The researchers found that, at the time of the survey, an estimated 3.1% of the dental hygienists had or had had a SARS-CoV-2 infection. In the month preceding the survey, 70.3% of the respondents had provided dental care to patients, and for 90.7% of them, this care included dental procedures likely to generate aerosols.

Of the respondents who had provided care in that month, 99.1% reported at least one enhanced infection prevention or control effort in their primary dental practice in response to the pandemic; however, 28.2% reported not following the Centers for Disease Control and Prevention (CDC) interim guidelines for PPE use for patient care. At the time of the survey, these CDC guidelines included wearing eye protection in addition to a mask during all patient care encounters and using an N95 respirator or the equivalent during dental procedures likely to generate aerosols. Among the respondents, PPE use was significantly associated with years of experience as a dental hygienist, level of concern about SARS-CoV-2 infection and level of PPE supplies available, but was not associated with any particular type of dental practice.
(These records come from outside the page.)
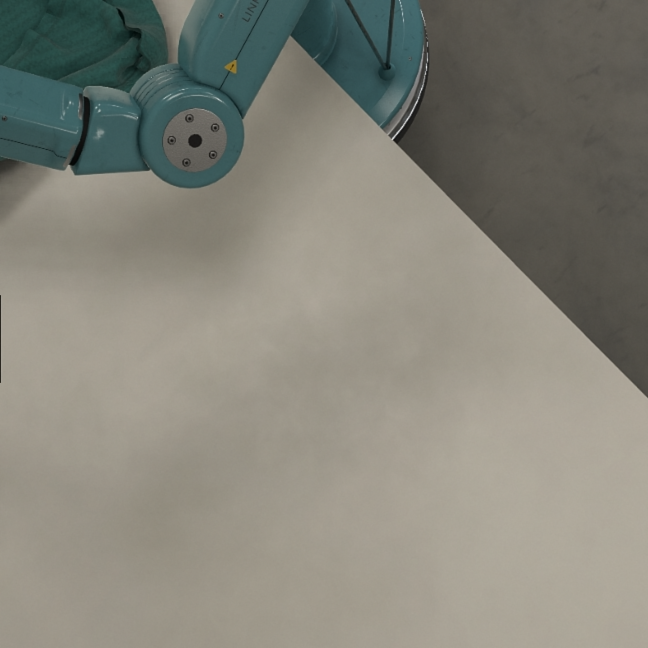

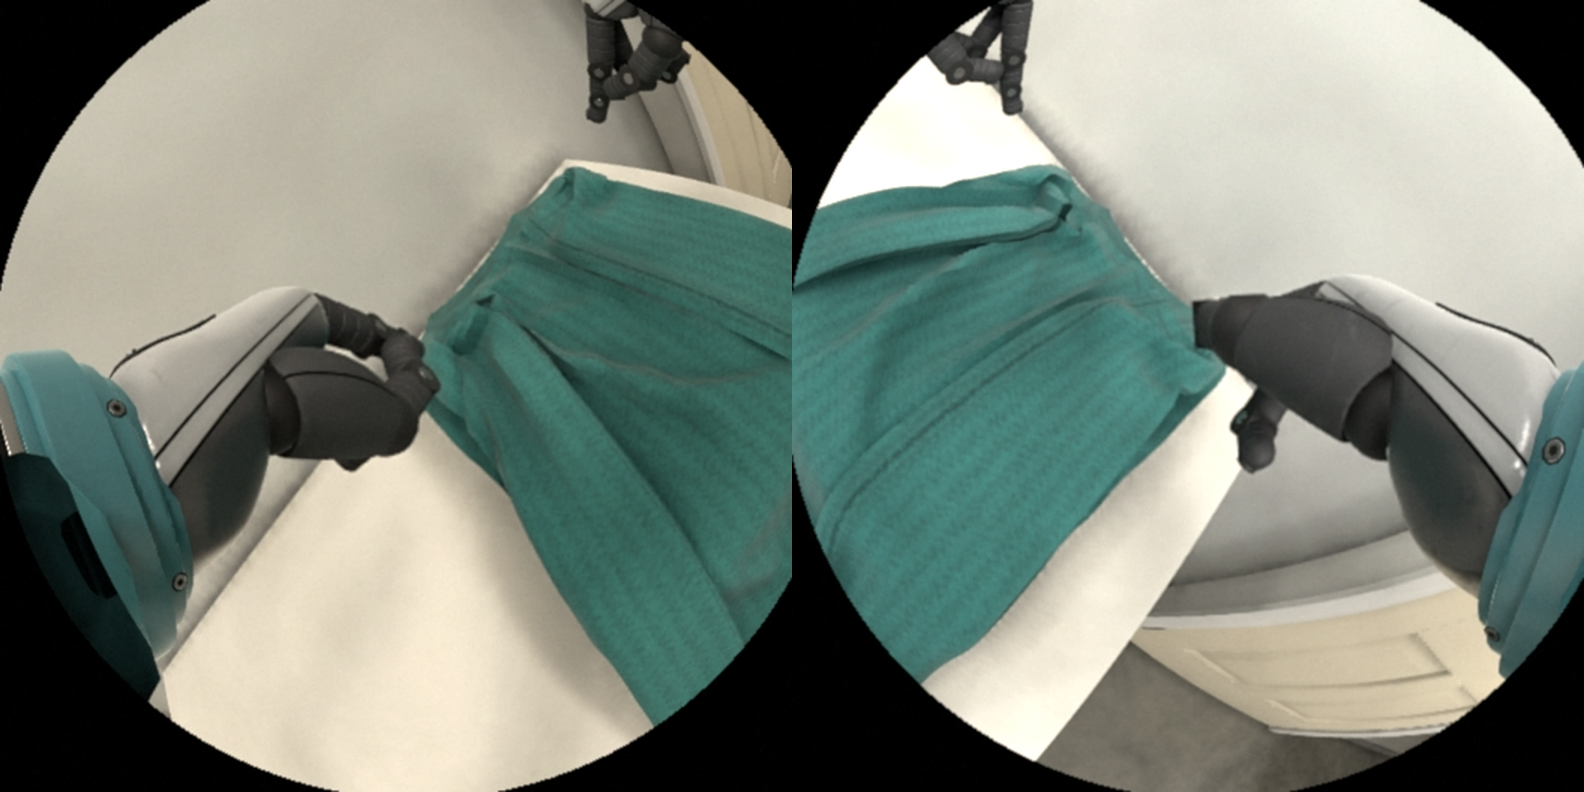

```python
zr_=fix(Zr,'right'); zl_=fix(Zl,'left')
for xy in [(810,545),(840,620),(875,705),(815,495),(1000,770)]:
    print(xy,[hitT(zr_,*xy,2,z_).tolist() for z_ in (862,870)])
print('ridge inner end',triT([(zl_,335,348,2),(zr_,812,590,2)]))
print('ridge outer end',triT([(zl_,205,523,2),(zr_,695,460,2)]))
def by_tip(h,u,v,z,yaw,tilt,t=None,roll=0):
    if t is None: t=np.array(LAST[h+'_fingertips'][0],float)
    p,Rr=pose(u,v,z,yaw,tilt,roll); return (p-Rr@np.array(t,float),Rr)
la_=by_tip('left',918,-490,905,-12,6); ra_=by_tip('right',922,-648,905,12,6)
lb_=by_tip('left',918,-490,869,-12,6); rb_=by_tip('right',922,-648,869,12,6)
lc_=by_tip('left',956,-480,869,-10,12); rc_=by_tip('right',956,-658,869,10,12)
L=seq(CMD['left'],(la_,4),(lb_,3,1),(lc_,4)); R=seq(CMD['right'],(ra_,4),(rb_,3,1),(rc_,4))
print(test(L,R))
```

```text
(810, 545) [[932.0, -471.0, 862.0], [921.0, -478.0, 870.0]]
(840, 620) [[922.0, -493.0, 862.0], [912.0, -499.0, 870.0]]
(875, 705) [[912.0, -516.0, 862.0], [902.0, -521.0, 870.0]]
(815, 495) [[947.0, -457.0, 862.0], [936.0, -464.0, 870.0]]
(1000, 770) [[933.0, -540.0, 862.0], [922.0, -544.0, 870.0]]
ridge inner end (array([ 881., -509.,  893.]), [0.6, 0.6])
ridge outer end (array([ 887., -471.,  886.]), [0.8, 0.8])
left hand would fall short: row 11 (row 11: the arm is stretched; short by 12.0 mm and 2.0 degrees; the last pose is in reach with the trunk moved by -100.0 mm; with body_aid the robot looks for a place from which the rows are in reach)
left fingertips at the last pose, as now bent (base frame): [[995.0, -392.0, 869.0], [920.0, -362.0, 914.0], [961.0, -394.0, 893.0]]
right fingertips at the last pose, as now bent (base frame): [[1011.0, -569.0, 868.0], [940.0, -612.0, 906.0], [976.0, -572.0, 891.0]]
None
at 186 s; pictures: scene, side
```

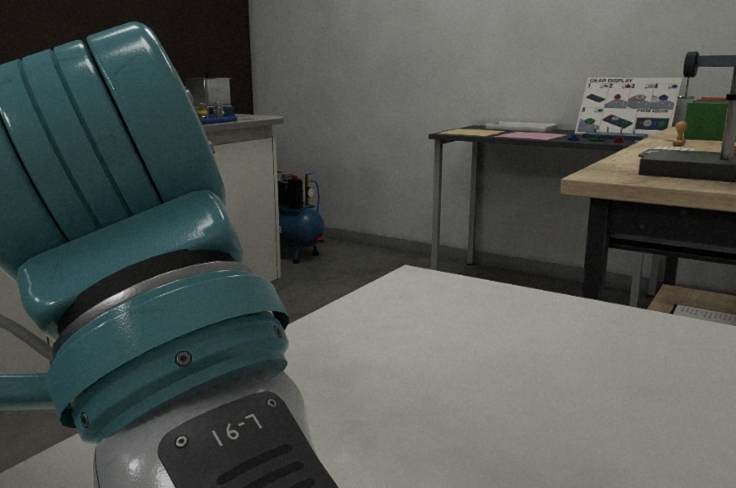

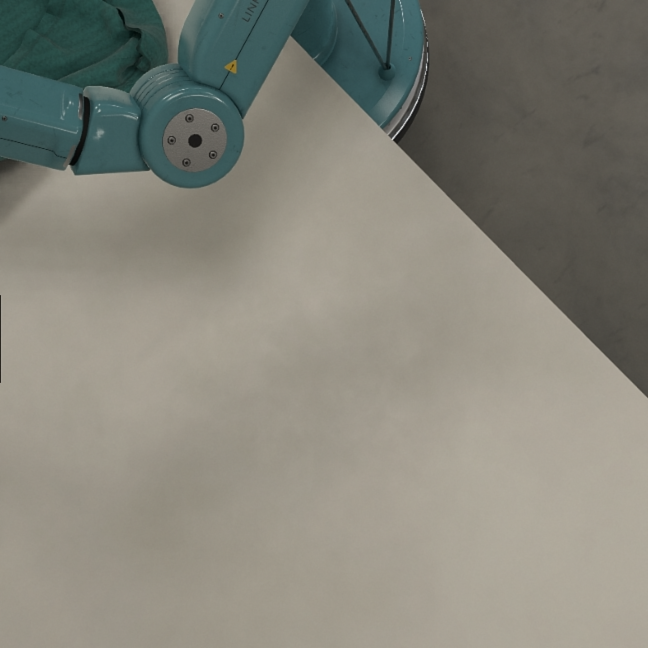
“These practices and the low infection rate assure the public that seeking dental and dental hygiene care is safe”

“The low infection rate among dental hygienists can be attributed to following many of the national guidance practices in dental practice settings, including telescreening patients, taking temperatures of patients and frequent hand sanitizing, incorporating appropriate disinfection practices, screening all dental team members and taking their temperatures, using face coverings and practicing physical distancing for all dental team members while in the office setting, avoiding aerosol-generating procedures when possible and wearing appropriate personal protective equipment,” said Dr. JoAnn R. Gurenlian, a lead author of the study and chair of the ADHA Task Force on Return to Work.

She added: “These practices and the low infection rate assure the public that seeking dental and dental hygiene care is safe.”

The survey also asked participants about their mental health and found that approximately 25.70% experienced elevated symptoms of anxiety and about 16.05% experienced increased symptoms of depression. These symptoms were significantly associated with age, the highest levels of symptoms being among those aged between 18 and 29 years and the lowest levels among those aged 64 years or older.

When asked how these mental health concerns may be addressed by authorities, Gurenlian responded: “One of the most important things to address elevated symptoms of anxiety and depression is to acknowledge that these symptoms exist and to then encourage seeking of support. National organizations can encourage our professional colleagues to pursue activities that relieve stress and sadness through either professional mental health counseling or engaging in experiences such as mindfulness, stress reduction, yoga, exercise, etc. that provide a sense of being centered, calm and at peace.”

She went on to say that it is important to appreciate the fact that this is an exceptional time in the lives of dental hygienists and that no one should feel shame or embarrassment about feeling anxious or depressed. “Taking care of ourselves allows us to continue to be able to care for others,” she emphasized.

The researchers highlighted the need to further support access to and use of PPE. This may improve adherence to CDC interim guidelines on PPE use during dental procedures, the researchers said.

The study, titled “COVID-19 prevalence and related practices among dental hygienists in the United States,” was published in the February 2021 issue of the Journal of Dental Hygiene.